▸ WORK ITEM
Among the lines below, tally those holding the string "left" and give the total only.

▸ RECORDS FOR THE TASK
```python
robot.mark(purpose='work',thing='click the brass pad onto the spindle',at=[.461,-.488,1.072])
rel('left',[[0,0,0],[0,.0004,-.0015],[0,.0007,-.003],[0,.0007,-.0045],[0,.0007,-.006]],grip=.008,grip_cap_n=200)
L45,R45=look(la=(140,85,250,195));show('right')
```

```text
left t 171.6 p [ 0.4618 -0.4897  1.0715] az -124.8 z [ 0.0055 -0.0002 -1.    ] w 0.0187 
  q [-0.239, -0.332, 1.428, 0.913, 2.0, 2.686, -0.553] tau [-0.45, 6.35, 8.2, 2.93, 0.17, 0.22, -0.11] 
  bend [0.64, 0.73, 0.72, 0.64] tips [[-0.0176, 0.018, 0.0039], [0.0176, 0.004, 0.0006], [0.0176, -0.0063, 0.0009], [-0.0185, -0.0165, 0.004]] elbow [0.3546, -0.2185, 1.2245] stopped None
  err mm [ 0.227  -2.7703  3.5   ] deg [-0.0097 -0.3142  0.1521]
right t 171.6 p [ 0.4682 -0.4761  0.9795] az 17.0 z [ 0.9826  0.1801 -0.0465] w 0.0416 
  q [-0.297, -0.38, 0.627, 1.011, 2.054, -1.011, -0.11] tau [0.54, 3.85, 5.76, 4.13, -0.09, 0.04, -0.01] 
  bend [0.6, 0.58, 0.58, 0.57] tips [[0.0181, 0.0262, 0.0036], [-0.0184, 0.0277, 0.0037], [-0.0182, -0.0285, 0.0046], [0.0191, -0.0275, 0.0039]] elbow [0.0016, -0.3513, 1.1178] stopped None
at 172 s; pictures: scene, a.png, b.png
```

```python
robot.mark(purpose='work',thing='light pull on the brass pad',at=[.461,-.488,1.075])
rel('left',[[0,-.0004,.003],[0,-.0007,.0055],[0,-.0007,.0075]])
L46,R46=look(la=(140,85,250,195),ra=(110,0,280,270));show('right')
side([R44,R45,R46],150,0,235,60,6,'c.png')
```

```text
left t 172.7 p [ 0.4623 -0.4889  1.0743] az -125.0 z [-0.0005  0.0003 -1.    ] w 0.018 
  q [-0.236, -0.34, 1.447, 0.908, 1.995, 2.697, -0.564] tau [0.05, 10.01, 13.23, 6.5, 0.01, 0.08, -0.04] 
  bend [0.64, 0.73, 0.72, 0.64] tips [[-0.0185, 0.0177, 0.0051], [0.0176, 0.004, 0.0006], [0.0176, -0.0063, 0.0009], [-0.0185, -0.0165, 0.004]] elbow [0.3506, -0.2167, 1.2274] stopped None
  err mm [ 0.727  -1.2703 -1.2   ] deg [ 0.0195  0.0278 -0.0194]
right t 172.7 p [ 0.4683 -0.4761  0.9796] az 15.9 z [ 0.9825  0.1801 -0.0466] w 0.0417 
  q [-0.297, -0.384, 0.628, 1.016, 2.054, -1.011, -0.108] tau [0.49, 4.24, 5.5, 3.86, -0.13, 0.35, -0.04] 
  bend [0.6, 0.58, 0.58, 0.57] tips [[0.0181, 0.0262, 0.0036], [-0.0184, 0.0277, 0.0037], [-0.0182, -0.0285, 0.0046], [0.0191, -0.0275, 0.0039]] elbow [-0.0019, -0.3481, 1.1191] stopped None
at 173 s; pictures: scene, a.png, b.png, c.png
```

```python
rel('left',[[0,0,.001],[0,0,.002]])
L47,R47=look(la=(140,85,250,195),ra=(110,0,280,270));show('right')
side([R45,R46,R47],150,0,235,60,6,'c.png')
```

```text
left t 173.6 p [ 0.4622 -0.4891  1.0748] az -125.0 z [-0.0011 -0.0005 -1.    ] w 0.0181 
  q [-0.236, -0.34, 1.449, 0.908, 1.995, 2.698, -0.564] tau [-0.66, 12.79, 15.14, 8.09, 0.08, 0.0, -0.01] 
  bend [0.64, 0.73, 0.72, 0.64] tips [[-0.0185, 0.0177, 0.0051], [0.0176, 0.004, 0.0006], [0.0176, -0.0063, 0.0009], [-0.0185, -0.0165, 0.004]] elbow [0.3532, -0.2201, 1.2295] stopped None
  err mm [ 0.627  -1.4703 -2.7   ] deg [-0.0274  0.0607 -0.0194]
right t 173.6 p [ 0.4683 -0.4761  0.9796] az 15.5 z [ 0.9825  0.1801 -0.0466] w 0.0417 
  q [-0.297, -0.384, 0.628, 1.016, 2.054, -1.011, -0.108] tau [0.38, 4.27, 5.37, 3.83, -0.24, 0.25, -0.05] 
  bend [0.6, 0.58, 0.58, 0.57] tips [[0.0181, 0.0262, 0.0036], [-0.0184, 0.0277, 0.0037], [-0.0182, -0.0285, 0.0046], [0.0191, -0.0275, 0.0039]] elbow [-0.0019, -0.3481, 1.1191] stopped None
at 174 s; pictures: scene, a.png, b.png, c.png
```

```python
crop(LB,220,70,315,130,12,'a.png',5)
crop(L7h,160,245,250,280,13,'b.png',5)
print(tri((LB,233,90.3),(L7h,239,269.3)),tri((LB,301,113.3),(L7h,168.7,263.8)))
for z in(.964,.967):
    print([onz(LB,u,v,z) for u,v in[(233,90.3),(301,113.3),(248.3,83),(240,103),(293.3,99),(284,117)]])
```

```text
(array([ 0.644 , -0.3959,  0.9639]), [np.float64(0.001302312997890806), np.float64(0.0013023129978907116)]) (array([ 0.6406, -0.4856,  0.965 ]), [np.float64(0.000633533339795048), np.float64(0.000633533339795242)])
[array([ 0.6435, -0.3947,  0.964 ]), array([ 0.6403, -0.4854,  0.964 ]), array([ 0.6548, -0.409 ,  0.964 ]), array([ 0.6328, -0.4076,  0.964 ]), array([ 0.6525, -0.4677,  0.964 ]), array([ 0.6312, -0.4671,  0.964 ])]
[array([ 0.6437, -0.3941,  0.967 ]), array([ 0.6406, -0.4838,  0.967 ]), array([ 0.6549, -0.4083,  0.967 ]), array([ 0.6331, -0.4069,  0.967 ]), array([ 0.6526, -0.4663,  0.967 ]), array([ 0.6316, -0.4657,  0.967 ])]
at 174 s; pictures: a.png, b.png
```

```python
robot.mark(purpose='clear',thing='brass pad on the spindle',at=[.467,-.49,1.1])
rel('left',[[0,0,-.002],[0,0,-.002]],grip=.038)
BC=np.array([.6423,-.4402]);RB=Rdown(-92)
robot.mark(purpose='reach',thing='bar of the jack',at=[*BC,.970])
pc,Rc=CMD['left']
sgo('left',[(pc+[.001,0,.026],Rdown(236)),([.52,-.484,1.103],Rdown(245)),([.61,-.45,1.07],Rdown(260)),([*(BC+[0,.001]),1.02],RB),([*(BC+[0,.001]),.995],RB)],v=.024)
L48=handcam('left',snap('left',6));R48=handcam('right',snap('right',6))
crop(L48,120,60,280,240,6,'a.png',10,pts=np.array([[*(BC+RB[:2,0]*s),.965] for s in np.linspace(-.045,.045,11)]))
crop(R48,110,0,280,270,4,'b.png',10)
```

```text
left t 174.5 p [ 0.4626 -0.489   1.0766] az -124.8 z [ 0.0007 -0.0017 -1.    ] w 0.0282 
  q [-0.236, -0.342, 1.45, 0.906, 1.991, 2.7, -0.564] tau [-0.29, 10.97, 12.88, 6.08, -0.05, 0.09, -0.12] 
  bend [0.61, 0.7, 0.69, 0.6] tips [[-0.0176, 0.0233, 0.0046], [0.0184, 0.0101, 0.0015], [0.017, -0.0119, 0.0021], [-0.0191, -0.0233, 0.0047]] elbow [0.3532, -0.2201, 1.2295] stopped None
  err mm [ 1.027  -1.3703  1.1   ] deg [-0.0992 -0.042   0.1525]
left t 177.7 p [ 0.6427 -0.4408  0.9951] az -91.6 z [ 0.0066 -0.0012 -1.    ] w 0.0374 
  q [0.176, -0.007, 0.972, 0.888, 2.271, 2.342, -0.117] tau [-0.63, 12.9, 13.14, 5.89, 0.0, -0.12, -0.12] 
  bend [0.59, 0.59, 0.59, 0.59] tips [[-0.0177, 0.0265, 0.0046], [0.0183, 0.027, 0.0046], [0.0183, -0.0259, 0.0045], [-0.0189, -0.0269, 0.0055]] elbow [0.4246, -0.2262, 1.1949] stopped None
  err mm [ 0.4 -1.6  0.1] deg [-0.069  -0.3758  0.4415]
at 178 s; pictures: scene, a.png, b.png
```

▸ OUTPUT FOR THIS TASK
12